FIG. 1 is a cross-sectional view showing an upstream side of an air flow of a tube element and fins.

FIG. 2 is a front view of a refrigerant evaporator.

FIG. 3 is a front view of a core plate.

FIG. 4 is a sectional view showing an upstream side of an air flow of a tube element and fins in a second embodiment.

FIG. 5 is a cross-sectional view showing an upstream side of an air flow of a tube element and fins in a third embodiment.

FIG. 6 is a sectional view showing an upstream side of an air flow of a tube element and fins in a fourth embodiment.

FIG. 7 is a cross-sectional view showing a portion on the upstream side or downstream side of the air flow of the portion where the conventional tube element and fin are joined.

[Explanation of symbols]

 1 Refrigerant Evaporator 2 Tube Element 3 Corrugated Fin 4 Core Plate 4a Joint 4d Bent 4e Fin Joint 5 Refrigerant Flow Path 5a Pipe Wall of Refrigerant Flow Path 5 Gap

 ─────────────────────────────────────────────────── ─── Continuation of the front page (72) Inventor Masatoshi Suto 1-1, Showa-cho, Kariya city, Aichi Nihon Denso Co., Ltd.

Claims (5)

[Claims] 1. A tube element having a refrigerant flow path formed by joining a pair of bowl-shaped core plates facing each other at their outer peripheral edge portions, and a plurality of the tube elements being laminated, The air passage is formed between the tube elements that are adjacent to each other so that the air passes substantially perpendicular to the stacking direction, and the corrugated fin that is arranged in the air passage to improve heat exchange performance is provided. A laminated heat exchanger that heat-exchanges between air passing through a passage and a refrigerant flowing through the refrigerant passage to evaporate the refrigerant, wherein the tube element is formed on the upstream side of the air flow. The pair of core plates are bent so as to be separated from each other on the outer side of the joint portion of the outer peripheral edge portion. As a result, the core plate is in contact with the corrugated fin outside the pipe wall portion on the air upstream side of the refrigerant channel, and at the windward end of the corrugated fin, the corrugated fin and the core plate are provided. Are separated from each other via a predetermined gap communicating with the air passage. 2. The pair of core plates extend away from each other toward the air flow upstream side from a bent portion that is bent outward in a direction away from the joint portion, and extend from the joint portion.

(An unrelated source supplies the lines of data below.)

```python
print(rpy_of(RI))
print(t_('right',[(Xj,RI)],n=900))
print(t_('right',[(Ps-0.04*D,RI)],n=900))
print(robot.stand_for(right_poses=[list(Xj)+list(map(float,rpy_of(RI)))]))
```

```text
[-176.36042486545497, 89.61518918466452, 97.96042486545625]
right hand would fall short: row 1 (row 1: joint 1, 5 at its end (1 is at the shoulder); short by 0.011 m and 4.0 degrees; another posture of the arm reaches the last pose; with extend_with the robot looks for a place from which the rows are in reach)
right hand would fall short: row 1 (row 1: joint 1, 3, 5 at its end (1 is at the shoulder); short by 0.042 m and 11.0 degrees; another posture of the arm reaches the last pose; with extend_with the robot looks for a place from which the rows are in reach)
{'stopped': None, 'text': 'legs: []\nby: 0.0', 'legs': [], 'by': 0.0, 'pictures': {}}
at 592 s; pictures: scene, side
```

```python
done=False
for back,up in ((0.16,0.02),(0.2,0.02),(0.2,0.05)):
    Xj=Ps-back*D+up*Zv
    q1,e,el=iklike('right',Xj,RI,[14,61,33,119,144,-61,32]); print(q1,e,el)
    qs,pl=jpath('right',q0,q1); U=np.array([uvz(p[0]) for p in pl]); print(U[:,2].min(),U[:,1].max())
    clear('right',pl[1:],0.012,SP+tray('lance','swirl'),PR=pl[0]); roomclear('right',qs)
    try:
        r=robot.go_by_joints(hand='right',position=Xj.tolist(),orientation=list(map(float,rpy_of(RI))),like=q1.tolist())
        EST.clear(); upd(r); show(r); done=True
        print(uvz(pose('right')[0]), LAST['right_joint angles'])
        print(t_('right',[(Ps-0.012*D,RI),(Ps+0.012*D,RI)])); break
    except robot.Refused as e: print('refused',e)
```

Also in contact with the corrugated fins on the upstream side of the air flow, further extending so as to approach each other again from the portion in contact with the corrugated fins toward the upstream side of the air flow, the tips thereof,
The laminated heat exchanger according to claim 1, wherein the corrugated fins are spaced apart from the windward end of the corrugated fins by a predetermined gap. 3. The core plate extends from the bent portion toward a pipe wall on the air upstream side of the refrigerant flow channel, contacts the corrugated fin on the upstream side of the air flow with respect to the pipe wall, and The laminated heat exchanger according to claim 1, wherein the air flow upstream end of the corrugated fin and the core plate are separated from each other with a predetermined gap. 4. On the downstream side of the flow of air, the pair of core plates forming the tube element are bent in a direction away from each other further outside a joint portion of the outer peripheral edge portion, As a result of this bending, the core plate is in contact with the corrugated fin outside the pipe wall portion on the air downstream side of the refrigerant channel, and at the leeward end of the corrugated fin, the corrugated fin is formed. The laminated heat exchanger according to any one of claims 1 to 3, wherein the fins and the core plate are separated from each other by a predetermined gap communicating with the air passage. 5. The outer peripheral portion of the core plate has the same shape on the air upstream side and the air downstream side in the longitudinal direction thereof, according to any one of claims 1 to 4. Stacked heat exchanger.